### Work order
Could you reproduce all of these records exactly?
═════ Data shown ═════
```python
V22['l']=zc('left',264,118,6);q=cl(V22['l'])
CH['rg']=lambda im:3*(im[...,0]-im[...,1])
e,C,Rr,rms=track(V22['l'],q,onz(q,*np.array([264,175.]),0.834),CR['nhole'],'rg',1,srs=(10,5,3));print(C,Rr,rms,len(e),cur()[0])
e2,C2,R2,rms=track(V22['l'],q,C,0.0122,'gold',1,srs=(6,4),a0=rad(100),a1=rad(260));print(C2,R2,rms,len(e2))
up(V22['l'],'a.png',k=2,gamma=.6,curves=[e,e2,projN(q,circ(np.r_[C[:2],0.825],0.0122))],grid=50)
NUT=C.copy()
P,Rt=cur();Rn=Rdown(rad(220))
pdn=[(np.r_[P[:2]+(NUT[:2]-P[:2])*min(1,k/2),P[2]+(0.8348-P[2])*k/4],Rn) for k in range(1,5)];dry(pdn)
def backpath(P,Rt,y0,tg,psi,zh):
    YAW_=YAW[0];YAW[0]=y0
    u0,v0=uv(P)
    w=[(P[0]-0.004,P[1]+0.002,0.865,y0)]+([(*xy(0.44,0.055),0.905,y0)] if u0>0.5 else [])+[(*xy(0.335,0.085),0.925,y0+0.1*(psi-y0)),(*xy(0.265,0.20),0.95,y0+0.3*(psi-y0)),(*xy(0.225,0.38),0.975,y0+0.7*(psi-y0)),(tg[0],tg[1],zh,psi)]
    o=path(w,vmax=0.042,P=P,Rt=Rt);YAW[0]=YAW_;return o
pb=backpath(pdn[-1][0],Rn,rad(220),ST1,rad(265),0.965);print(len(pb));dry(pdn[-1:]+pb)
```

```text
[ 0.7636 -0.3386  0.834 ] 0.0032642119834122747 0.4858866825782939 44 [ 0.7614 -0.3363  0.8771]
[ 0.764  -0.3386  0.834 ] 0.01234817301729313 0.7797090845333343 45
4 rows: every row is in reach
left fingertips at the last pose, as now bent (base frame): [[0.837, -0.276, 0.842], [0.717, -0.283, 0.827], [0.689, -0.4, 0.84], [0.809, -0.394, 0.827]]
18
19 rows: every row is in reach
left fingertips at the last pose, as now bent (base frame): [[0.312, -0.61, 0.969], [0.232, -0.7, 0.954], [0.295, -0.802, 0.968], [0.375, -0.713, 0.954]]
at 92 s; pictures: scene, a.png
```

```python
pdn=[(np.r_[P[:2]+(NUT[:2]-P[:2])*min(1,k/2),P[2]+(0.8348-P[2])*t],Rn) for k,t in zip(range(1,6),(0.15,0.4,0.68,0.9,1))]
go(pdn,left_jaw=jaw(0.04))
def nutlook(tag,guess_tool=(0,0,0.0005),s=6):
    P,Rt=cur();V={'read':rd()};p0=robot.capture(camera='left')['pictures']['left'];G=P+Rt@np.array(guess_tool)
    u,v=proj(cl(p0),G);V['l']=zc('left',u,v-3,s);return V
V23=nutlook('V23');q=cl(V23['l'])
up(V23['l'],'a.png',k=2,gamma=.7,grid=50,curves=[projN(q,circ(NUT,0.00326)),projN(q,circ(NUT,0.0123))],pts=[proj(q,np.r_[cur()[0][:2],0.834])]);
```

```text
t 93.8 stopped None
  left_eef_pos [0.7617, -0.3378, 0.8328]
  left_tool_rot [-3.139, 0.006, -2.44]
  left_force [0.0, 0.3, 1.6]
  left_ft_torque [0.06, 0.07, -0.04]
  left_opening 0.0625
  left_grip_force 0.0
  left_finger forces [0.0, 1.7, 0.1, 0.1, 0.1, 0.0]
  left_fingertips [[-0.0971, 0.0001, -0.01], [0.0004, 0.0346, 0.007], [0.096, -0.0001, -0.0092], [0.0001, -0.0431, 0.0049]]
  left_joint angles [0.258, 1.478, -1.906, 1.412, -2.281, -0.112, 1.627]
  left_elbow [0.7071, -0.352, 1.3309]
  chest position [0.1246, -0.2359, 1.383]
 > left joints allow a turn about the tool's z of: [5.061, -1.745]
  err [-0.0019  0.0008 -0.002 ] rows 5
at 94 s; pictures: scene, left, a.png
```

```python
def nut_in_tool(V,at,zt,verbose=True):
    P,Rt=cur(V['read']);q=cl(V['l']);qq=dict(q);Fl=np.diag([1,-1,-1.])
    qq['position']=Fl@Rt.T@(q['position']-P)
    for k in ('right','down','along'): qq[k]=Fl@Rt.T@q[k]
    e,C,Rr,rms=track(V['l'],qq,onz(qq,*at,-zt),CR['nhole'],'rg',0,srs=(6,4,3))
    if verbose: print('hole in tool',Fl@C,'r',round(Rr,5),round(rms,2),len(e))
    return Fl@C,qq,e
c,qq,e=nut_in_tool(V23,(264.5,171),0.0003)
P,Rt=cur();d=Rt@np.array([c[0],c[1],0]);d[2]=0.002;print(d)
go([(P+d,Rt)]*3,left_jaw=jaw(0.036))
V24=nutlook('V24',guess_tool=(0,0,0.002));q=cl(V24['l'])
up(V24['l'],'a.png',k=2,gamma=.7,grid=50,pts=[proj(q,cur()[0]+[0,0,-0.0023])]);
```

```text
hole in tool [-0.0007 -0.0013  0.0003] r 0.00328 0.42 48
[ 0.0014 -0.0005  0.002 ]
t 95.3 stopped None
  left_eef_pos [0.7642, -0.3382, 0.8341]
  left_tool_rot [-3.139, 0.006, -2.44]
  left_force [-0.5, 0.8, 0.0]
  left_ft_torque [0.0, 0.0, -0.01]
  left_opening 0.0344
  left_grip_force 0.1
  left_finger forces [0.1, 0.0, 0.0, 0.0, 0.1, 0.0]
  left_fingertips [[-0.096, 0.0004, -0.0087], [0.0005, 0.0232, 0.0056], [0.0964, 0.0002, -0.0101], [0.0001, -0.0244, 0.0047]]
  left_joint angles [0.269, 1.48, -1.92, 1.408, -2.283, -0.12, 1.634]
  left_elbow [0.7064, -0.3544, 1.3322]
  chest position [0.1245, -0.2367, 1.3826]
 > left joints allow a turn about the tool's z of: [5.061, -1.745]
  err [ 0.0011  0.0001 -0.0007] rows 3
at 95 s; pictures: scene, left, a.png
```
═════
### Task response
```python
V22['l']=zc('left',264,118,6);q=cl(V22['l'])
CH['rg']=lambda im:3*(im[...,0]-im[...,1])
e,C,Rr,rms=track(V22['l'],q,onz(q,*np.array([264,175.]),0.834),CR['nhole'],'rg',1,srs=(10,5,3));print(C,Rr,rms,len(e),cur()[0])
e2,C2,R2,rms=track(V22['l'],q,C,0.0122,'gold',1,srs=(6,4),a0=rad(100),a1=rad(260));print(C2,R2,rms,len(e2))
up(V22['l'],'a.png',k=2,gamma=.6,curves=[e,e2,projN(q,circ(np.r_[C[:2],0.825],0.0122))],grid=50)
NUT=C.copy()
P,Rt=cur();Rn=Rdown(rad(220))
pdn=[(np.r_[P[:2]+(NUT[:2]-P[:2])*min(1,k/2),P[2]+(0.8348-P[2])*k/4],Rn) for k in range(1,5)];dry(pdn)
def backpath(P,Rt,y0,tg,psi,zh):
    YAW_=YAW[0];YAW[0]=y0
    u0,v0=uv(P)
    w=[(P[0]-0.004,P[1]+0.002,0.865,y0)]+([(*xy(0.44,0.055),0.905,y0)] if u0>0.5 else [])+[(*xy(0.335,0.085),0.925,y0+0.1*(psi-y0)),(*xy(0.265,0.20),0.95,y0+0.3*(psi-y0)),(*xy(0.225,0.38),0.975,y0+0.7*(psi-y0)),(tg[0],tg[1],zh,psi)]
    o=path(w,vmax=0.042,P=P,Rt=Rt);YAW[0]=YAW_;return o
pb=backpath(pdn[-1][0],Rn,rad(220),ST1,rad(265),0.965);print(len(pb));dry(pdn[-1:]+pb)
```

```text
[ 0.7636 -0.3386  0.834 ] 0.0032642119834122747 0.4858866825782939 44 [ 0.7614 -0.3363  0.8771]
[ 0.764  -0.3386  0.834 ] 0.01234817301729313 0.7797090845333343 45
4 rows: every row is in reach
left fingertips at the last pose, as now bent (base frame): [[0.837, -0.276, 0.842], [0.717, -0.283, 0.827], [0.689, -0.4, 0.84], [0.809, -0.394, 0.827]]
18
19 rows: every row is in reach
left fingertips at the last pose, as now bent (base frame): [[0.312, -0.61, 0.969], [0.232, -0.7, 0.954], [0.295, -0.802, 0.968], [0.375, -0.713, 0.954]]
at 92 s; pictures: scene, a.png
```

```python
pdn=[(np.r_[P[:2]+(NUT[:2]-P[:2])*min(1,k/2),P[2]+(0.8348-P[2])*t],Rn) for k,t in zip(range(1,6),(0.15,0.4,0.68,0.9,1))]
go(pdn,left_jaw=jaw(0.04))
def nutlook(tag,guess_tool=(0,0,0.0005),s=6):
    P,Rt=cur();V={'read':rd()};p0=robot.capture(camera='left')['pictures']['left'];G=P+Rt@np.array(guess_tool)
    u,v=proj(cl(p0),G);V['l']=zc('left',u,v-3,s);return V
V23=nutlook('V23');q=cl(V23['l'])
up(V23['l'],'a.png',k=2,gamma=.7,grid=50,curves=[projN(q,circ(NUT,0.00326)),projN(q,circ(NUT,0.0123))],pts=[proj(q,np.r_[cur()[0][:2],0.834])]);
```

```text
t 93.8 stopped None
  left_eef_pos [0.7617, -0.3378, 0.8328]
  left_tool_rot [-3.139, 0.006, -2.44]
  left_force [0.0, 0.3, 1.6]
  left_ft_torque [0.06, 0.07, -0.04]
  left_opening 0.0625
  left_grip_force 0.0
  left_finger forces [0.0, 1.7, 0.1, 0.1, 0.1, 0.0]
  left_fingertips [[-0.0971, 0.0001, -0.01], [0.0004, 0.0346, 0.007], [0.096, -0.0001, -0.0092], [0.0001, -0.0431, 0.0049]]
  left_joint angles [0.258, 1.478, -1.906, 1.412, -2.281, -0.112, 1.627]
  left_elbow [0.7071, -0.352, 1.3309]
  chest position [0.1246, -0.2359, 1.383]
 > left joints allow a turn about the tool's z of: [5.061, -1.745]
  err [-0.0019  0.0008 -0.002 ] rows 5
at 94 s; pictures: scene, left, a.png
```

```python
def nut_in_tool(V,at,zt,verbose=True):
    P,Rt=cur(V['read']);q=cl(V['l']);qq=dict(q);Fl=np.diag([1,-1,-1.])
    qq['position']=Fl@Rt.T@(q['position']-P)
    for k in ('right','down','along'): qq[k]=Fl@Rt.T@q[k]
    e,C,Rr,rms=track(V['l'],qq,onz(qq,*at,-zt),CR['nhole'],'rg',0,srs=(6,4,3))
    if verbose: print('hole in tool',Fl@C,'r',round(Rr,5),round(rms,2),len(e))
    return Fl@C,qq,e
c,qq,e=nut_in_tool(V23,(264.5,171),0.0003)
P,Rt=cur();d=Rt@np.array([c[0],c[1],0]);d[2]=0.002;print(d)
go([(P+d,Rt)]*3,left_jaw=jaw(0.036))
V24=nutlook('V24',guess_tool=(0,0,0.002));q=cl(V24['l'])
up(V24['l'],'a.png',k=2,gamma=.7,grid=50,pts=[proj(q,cur()[0]+[0,0,-0.0023])]);
```

```text
hole in tool [-0.0007 -0.0013  0.0003] r 0.00328 0.42 48
[ 0.0014 -0.0005  0.002 ]
t 95.3 stopped None
  left_eef_pos [0.7642, -0.3382, 0.8341]
  left_tool_rot [-3.139, 0.006, -2.44]
  left_force [-0.5, 0.8, 0.0]
  left_ft_torque [0.0, 0.0, -0.01]
  left_opening 0.0344
  left_grip_force 0.1
  left_finger forces [0.1, 0.0, 0.0, 0.0, 0.1, 0.0]
  left_fingertips [[-0.096, 0.0004, -0.0087], [0.0005, 0.0232, 0.0056], [0.0964, 0.0002, -0.0101], [0.0001, -0.0244, 0.0047]]
  left_joint angles [0.269, 1.48, -1.92, 1.408, -2.283, -0.12, 1.634]
  left_elbow [0.7064, -0.3544, 1.3322]
  chest position [0.1245, -0.2367, 1.3826]
 > left joints allow a turn about the tool's z of: [5.061, -1.745]
  err [ 0.0011  0.0001 -0.0007] rows 3
at 95 s; pictures: scene, left, a.png
```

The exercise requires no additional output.